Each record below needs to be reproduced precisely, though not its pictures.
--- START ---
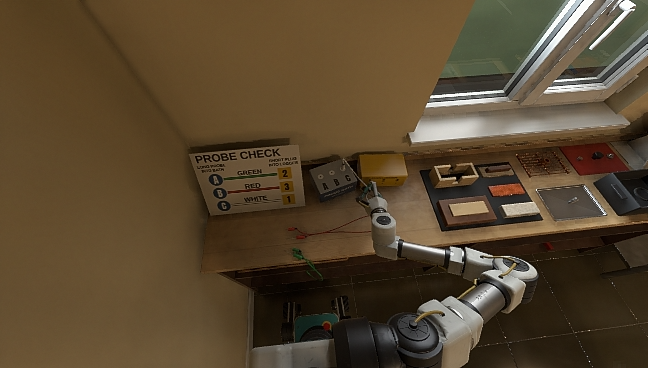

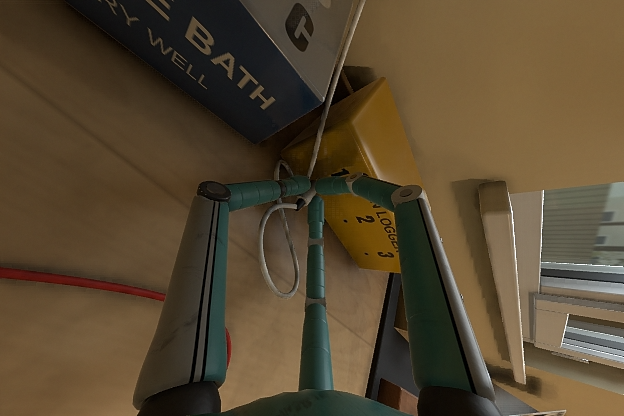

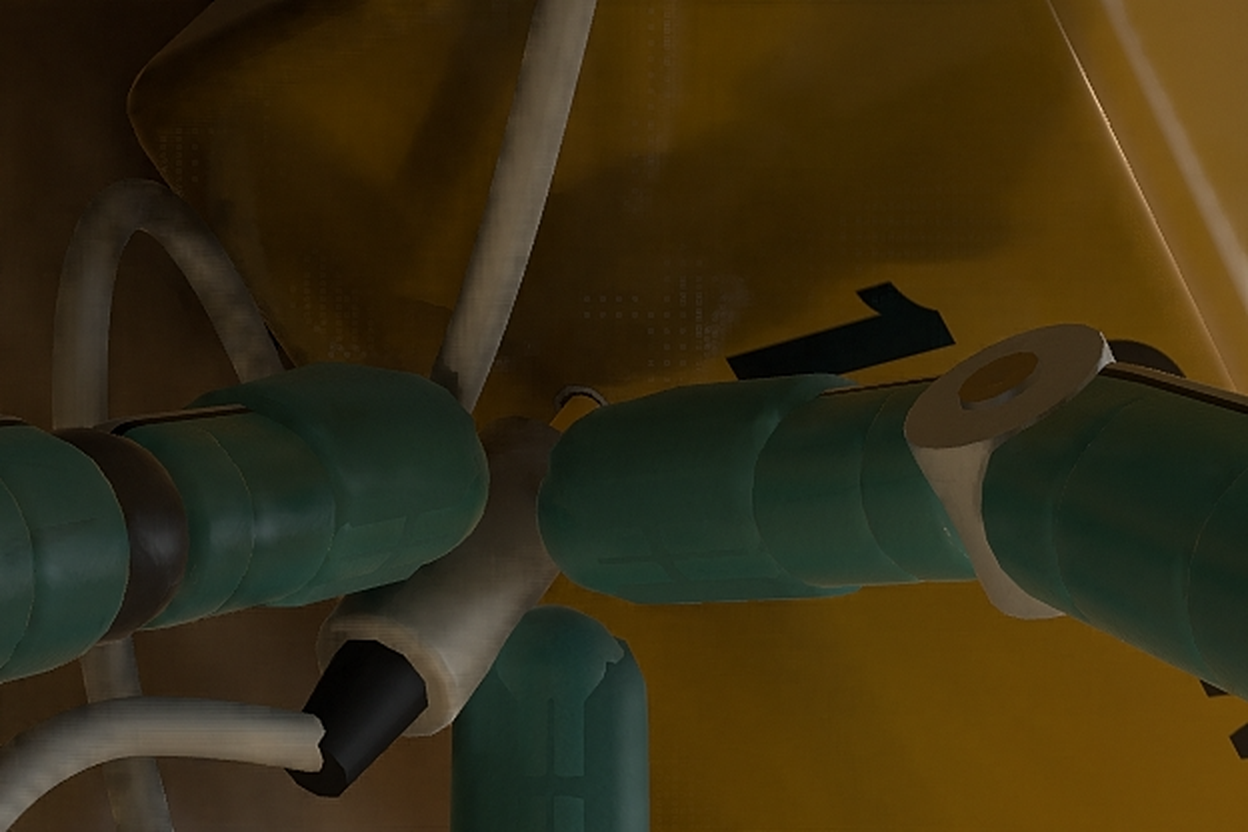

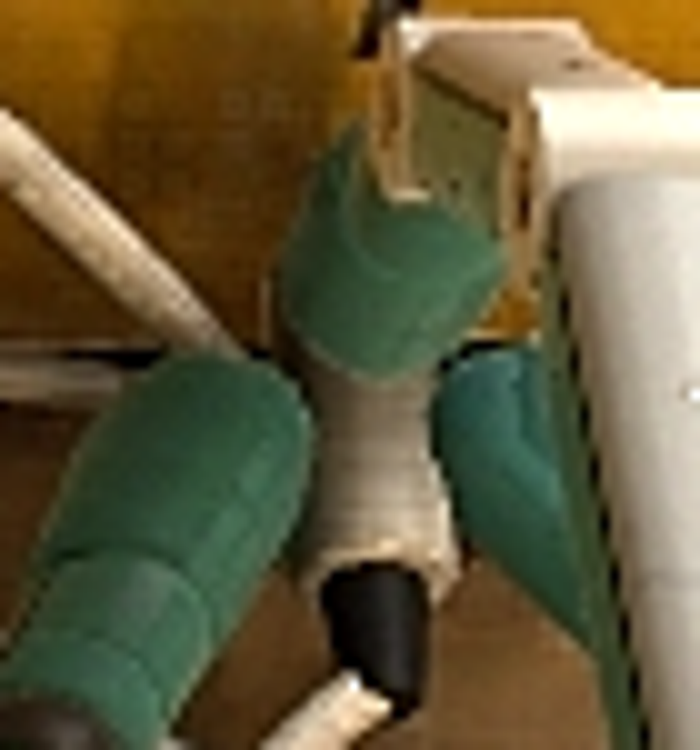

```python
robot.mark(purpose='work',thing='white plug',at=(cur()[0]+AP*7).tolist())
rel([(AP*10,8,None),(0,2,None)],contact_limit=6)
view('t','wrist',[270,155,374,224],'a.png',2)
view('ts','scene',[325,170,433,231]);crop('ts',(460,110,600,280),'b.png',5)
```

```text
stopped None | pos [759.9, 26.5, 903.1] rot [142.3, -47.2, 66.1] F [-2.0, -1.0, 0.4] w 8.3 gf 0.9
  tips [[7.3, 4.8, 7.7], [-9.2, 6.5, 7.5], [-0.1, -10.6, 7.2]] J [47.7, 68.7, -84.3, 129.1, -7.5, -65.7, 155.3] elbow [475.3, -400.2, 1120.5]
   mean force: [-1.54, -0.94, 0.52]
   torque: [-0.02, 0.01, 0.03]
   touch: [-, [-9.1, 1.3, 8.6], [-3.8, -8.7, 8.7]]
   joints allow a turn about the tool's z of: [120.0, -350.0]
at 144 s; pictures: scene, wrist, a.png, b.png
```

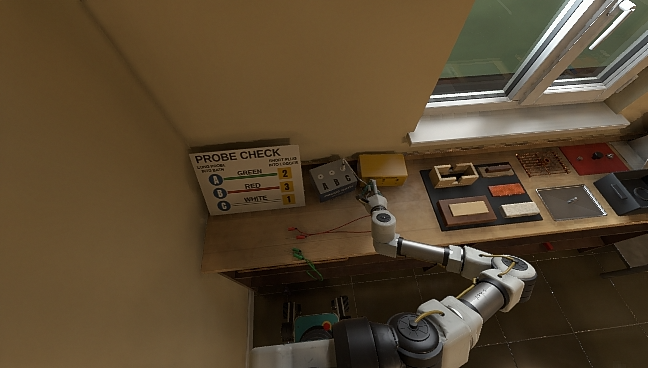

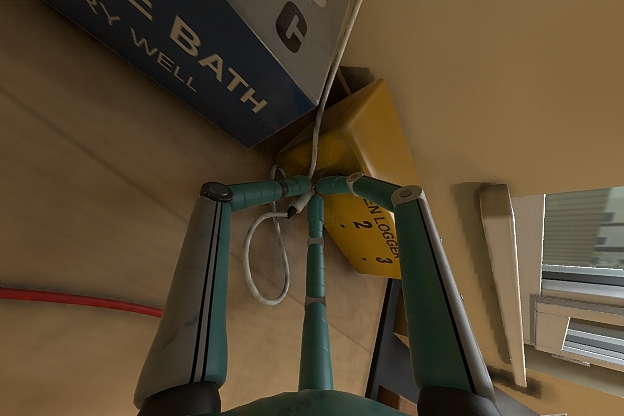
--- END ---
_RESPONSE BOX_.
```python
robot.mark(purpose='work',thing='white plug',at=(cur()[0]+AP*7).tolist())
rel([(AP*10,8,None),(0,2,None)],contact_limit=6)
view('t','wrist',[270,155,374,224],'a.png',2)
view('ts','scene',[325,170,433,231]);crop('ts',(460,110,600,280),'b.png',5)
```

```text
stopped None | pos [759.9, 26.5, 903.1] rot [142.3, -47.2, 66.1] F [-2.0, -1.0, 0.4] w 8.3 gf 0.9
  tips [[7.3, 4.8, 7.7], [-9.2, 6.5, 7.5], [-0.1, -10.6, 7.2]] J [47.7, 68.7, -84.3, 129.1, -7.5, -65.7, 155.3] elbow [475.3, -400.2, 1120.5]
   mean force: [-1.54, -0.94, 0.52]
   torque: [-0.02, 0.01, 0.03]
   touch: [-, [-9.1, 1.3, 8.6], [-3.8, -8.7, 8.7]]
   joints allow a turn about the tool's z of: [120.0, -350.0]
at 144 s; pictures: scene, wrist, a.png, b.png
```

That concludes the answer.